4 As to Lewis's claim to an easement, the evidence in the record is conflicting. A plat map recorded on July 17, 1926 shows that most of the lots in the area, with the exception of Aza's property, were at that time owned by C.I. Bigney Construction Co., Inc. ("C.I. Bigney"). Pl.'s Ex. 2. The map also depicts a private right-of-way on a five-foot strip of land on Markarian's lot, alongside the edge of what is presently Aza's property. However, another plat map recorded only 10 days later, on July 27, 1926, does not indicate a right-of-way. See Pl.'s Ex. 3.
Assuming an easement did exist, it may have been extinguished. In a deed dated May 14, 1932, Mildred S. Kent, owner of the lot now owned by Lewis, apparently deeded the easement back to C.I. Bigney. Pl.'s Ex. 8. Lewis's own deed does not mention an easement over Markarian's property. Pl.'s Ex. 7. As evidence of the easement, Lewis states that Markarian's deed refers to an easement. At the first preliminary injunction hearing, however, Markarian's deed was marked for identification only as Exhibit H and thus cannot be considered by this Court at this time.
Perhaps recognizing that the land evidence records do not clearly indicate an easement, Lewis obtained a document signed by Jean Markarian on October 9, 2007, entitled "Grant of Easement." Def.'s Ex. O. The document states that it grants Lewis a right-of-way on the same five-foot strip of land indicated on the plat map recorded on July 17, 1926. Id. The document also states that the right-of-way "may be revoked at any time." Id.

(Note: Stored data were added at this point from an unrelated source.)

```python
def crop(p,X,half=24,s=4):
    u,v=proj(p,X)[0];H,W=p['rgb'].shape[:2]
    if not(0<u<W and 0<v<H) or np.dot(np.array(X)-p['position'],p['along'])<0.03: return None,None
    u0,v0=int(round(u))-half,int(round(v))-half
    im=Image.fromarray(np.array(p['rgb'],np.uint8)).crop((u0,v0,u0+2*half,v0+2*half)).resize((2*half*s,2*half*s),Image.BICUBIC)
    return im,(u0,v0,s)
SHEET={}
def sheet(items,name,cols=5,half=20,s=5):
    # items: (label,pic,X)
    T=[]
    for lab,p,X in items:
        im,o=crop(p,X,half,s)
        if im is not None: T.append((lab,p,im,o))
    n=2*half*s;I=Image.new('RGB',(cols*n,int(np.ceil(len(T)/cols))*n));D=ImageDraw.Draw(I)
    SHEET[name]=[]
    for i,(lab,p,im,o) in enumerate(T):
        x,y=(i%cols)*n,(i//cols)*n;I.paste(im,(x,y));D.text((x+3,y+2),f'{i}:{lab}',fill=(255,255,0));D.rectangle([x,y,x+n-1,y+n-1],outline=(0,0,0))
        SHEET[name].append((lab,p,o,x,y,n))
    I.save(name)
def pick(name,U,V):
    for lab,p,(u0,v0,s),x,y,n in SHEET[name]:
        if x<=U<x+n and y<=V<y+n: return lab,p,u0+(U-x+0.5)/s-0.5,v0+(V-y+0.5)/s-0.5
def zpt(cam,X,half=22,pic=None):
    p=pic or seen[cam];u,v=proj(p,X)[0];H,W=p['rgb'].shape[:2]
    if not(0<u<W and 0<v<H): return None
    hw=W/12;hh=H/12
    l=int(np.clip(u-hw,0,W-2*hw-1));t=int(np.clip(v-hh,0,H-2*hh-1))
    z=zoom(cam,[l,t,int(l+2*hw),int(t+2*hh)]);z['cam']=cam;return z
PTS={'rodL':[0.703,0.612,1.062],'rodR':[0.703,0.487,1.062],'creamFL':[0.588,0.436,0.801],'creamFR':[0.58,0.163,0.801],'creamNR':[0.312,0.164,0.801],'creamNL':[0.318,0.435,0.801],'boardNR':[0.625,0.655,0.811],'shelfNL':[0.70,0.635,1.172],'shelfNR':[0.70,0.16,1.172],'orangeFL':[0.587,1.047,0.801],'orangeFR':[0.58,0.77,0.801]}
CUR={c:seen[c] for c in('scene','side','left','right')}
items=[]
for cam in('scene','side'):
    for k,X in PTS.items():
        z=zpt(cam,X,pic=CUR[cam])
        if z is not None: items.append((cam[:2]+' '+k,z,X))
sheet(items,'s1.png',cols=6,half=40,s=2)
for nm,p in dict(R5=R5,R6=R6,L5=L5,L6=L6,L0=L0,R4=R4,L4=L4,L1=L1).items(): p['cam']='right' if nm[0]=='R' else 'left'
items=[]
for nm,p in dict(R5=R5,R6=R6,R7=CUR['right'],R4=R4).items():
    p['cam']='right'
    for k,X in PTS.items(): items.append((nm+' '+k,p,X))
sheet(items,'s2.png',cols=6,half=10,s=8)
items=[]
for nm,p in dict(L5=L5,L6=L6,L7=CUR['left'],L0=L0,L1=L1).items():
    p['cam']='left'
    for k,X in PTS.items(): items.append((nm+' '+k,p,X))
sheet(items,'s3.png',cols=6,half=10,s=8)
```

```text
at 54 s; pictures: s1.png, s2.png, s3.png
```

This Court does not determine whether Lewis has an easement over Markarian's property. At the very least, the evidence would suggest that Lewis may have a license to access an area five feet in width on the southern edge of Markarian's property. The "Grant of Easement" signed by Markarian on October 9, 2007, because it is revocable, may be more properly characterized as a license rather than an easement.See Cain v. Johnson, 755 A.2d 156, 172 (R.I. 2000) (licensee is "a person who is privileged to enter or remain on land only by virtue of the possessor's consent" (internal quotations omitted)); 7 Thompson onReal Property § 60.03(a)(7)(iv) at 492 (Thomas ed. 2006) ("A license is revocable; an easement is not.").

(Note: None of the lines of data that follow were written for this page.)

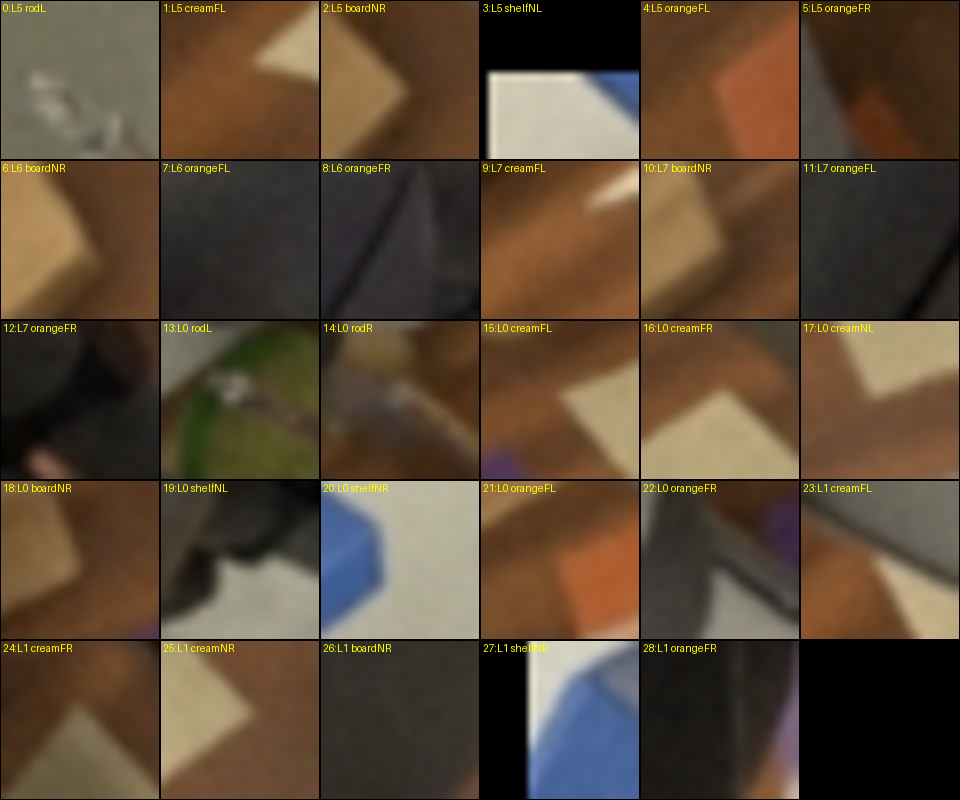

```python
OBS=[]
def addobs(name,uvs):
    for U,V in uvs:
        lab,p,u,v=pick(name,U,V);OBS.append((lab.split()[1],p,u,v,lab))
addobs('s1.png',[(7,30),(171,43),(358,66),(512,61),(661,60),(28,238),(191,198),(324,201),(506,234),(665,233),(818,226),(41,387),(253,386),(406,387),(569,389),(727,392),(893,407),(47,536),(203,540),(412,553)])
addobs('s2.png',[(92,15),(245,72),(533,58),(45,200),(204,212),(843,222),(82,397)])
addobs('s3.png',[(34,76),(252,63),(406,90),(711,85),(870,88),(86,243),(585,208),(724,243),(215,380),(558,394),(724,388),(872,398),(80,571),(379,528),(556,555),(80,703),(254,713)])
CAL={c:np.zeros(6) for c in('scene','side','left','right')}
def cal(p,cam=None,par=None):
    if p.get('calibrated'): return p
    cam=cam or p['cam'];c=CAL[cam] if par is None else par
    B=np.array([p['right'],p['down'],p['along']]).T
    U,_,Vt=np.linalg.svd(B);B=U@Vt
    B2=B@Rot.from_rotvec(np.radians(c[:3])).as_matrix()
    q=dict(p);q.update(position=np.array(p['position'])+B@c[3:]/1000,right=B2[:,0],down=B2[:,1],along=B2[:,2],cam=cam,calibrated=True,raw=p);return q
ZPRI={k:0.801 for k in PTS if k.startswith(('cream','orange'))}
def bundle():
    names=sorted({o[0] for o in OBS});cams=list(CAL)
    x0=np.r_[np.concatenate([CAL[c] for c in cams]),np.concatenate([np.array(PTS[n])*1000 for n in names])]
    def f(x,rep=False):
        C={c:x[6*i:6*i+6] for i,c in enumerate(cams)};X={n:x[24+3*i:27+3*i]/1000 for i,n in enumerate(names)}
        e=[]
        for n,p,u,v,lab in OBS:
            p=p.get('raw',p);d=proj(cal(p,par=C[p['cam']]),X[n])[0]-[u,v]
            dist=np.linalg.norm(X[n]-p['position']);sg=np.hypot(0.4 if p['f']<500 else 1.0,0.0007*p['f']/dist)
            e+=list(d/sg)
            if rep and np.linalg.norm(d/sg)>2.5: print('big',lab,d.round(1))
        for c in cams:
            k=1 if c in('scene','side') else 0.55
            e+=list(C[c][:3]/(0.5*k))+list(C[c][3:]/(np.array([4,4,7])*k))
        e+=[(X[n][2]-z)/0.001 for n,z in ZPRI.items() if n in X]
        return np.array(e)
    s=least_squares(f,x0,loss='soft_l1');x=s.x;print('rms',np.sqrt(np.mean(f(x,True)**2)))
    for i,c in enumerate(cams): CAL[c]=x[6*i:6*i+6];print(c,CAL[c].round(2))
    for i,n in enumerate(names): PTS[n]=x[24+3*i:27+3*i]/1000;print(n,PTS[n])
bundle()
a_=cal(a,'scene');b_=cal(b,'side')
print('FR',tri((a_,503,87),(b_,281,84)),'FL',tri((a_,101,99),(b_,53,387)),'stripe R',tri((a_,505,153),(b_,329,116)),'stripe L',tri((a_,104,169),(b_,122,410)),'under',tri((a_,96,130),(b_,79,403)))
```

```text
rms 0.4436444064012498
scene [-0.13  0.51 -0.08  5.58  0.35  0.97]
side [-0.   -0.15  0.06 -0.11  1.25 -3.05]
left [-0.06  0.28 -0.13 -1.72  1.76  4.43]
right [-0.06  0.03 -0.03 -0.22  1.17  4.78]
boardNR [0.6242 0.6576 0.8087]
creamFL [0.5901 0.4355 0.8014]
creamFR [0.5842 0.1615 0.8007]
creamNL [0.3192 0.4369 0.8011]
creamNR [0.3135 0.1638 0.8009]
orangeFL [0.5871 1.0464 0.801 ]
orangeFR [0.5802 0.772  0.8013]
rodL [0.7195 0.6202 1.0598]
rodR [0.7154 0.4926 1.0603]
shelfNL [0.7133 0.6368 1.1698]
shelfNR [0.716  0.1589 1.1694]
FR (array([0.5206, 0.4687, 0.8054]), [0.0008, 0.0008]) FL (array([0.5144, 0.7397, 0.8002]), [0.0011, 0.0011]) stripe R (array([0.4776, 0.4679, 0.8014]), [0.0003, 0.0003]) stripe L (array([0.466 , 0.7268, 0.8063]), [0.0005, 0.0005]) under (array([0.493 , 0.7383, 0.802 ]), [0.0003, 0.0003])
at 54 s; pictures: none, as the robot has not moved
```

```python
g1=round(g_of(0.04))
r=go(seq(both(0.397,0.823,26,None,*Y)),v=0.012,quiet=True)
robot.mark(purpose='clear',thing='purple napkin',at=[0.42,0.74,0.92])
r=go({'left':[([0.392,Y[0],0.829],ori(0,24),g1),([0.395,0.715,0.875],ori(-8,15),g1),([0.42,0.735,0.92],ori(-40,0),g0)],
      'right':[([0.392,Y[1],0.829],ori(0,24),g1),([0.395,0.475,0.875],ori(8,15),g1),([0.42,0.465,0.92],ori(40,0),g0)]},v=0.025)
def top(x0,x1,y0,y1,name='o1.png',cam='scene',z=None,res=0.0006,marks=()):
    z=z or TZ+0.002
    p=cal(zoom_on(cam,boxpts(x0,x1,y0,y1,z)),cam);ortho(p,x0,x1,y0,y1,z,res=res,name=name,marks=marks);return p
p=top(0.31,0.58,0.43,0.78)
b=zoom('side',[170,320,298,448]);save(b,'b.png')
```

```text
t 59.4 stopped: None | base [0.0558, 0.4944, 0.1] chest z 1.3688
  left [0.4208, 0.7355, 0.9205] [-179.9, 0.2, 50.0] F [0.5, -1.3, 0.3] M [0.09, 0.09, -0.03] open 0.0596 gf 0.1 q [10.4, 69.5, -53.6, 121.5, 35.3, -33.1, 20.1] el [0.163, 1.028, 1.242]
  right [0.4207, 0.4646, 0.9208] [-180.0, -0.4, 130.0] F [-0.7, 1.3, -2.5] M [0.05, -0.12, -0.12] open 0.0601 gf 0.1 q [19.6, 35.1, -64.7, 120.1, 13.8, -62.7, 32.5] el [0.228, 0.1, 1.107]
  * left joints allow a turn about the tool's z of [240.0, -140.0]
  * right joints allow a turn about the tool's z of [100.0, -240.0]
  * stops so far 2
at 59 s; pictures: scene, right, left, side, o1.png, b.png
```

5 Most courts distinguish between a continuing and a repeated trespass. "An unprivileged remaining on land in another's possession is a continuing trespass for the entire time during which the actor wrongfully remains. Such a continuing trespass is to be distinguished from a series of separate trespasses on land [i.e., a repeated trespass], as where A habitually crosses B's field without a privilege to do so." Restatement (Second) of Torts, § 158, cmt. m (1989);see also Mesolella v. Providence, 508 A.2d 661, 668 n. 8 (R.I. 1986) (continuing trespass is an "`an unprivileged remaining on land in another's possession'" (quoting the Restatement (Second) of Torts)). However, in Garabedian, the Rhode Island Supreme Court suggested that a defendant who had been ejected from a racetrack and who repeatedly returned had committed a "continuing trespass." SeeGarabedian, 113 R.I. at 137.

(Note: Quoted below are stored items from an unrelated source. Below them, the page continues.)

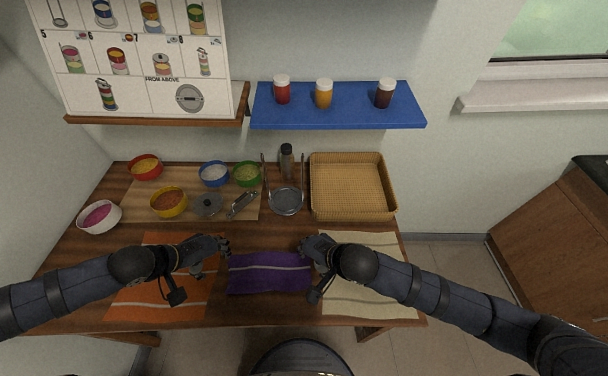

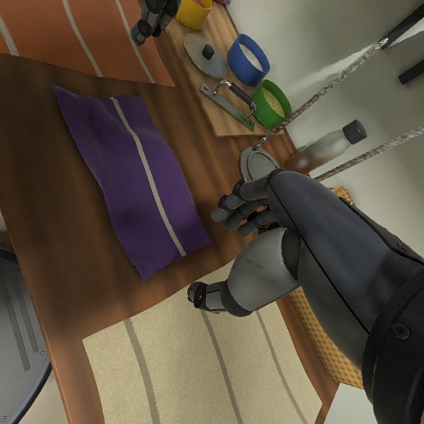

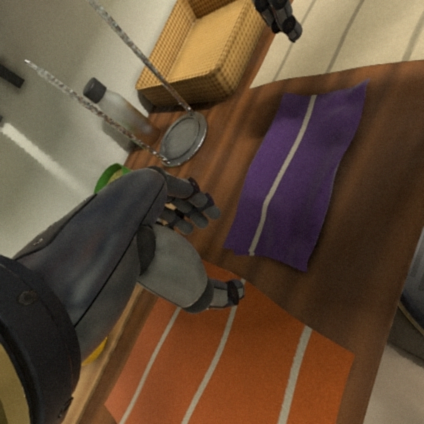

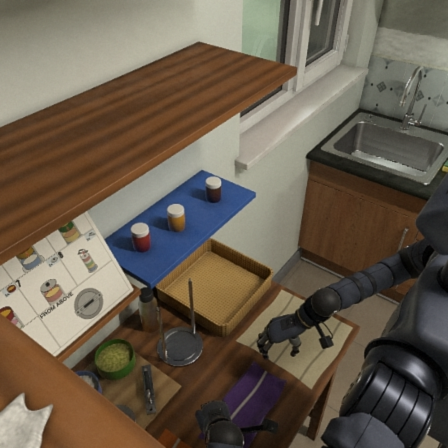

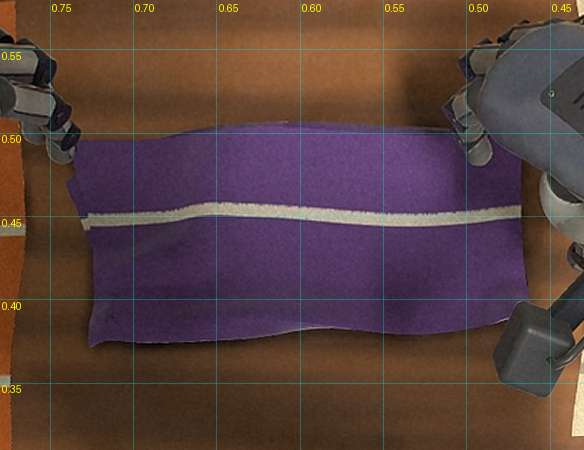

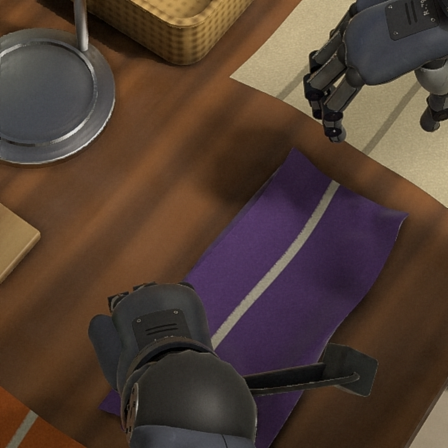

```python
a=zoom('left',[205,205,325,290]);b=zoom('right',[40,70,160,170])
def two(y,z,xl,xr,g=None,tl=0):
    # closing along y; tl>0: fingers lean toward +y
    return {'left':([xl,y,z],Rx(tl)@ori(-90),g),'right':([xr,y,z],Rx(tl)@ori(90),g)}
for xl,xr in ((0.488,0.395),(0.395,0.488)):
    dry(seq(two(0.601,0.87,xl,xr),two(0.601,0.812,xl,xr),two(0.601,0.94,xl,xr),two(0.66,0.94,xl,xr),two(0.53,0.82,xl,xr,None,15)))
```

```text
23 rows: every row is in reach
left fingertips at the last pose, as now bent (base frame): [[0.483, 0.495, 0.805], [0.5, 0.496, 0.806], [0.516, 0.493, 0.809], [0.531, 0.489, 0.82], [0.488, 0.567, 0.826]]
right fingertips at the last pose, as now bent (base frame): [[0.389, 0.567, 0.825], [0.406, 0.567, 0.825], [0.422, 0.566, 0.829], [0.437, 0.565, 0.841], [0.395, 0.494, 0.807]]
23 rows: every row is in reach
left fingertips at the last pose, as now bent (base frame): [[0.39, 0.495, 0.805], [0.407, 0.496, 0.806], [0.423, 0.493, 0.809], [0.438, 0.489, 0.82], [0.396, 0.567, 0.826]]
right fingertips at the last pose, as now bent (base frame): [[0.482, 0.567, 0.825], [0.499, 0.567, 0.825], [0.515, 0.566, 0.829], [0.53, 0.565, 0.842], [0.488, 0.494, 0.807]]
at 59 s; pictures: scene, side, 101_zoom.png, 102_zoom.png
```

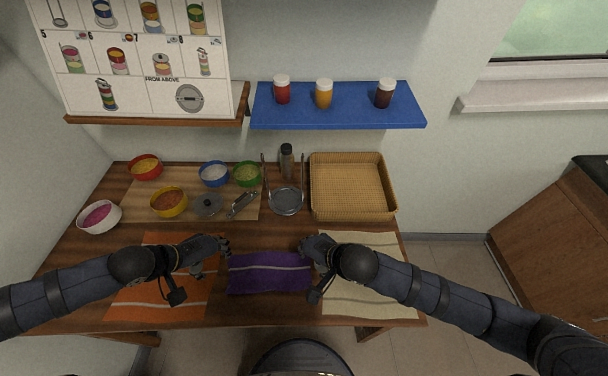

6 See also Planned Parenthood of Mid-Iowa v. Maki, 478 N.W.2d 637,639-640 (Iowa 1991) ("Generally, an injunction will lie to restrain repeated trespasses so as to prevent irreparable injury and a multiplicity of suits."); Morris v. Mullis, 590 S.E.2d 823, 832 (Ga.Ct.App. 2003) ("This Court has recognized that resort to equity is appropriate to prevent multiple suits on the same issue. . . .");Kugler v. Ryan, 682 S.W.2d 47, 50 (Mo.Ct.App. 1984) ("When a trespass is repeated and would require a multiplicity of suits to redress . . . damages are not an adequate remedy.").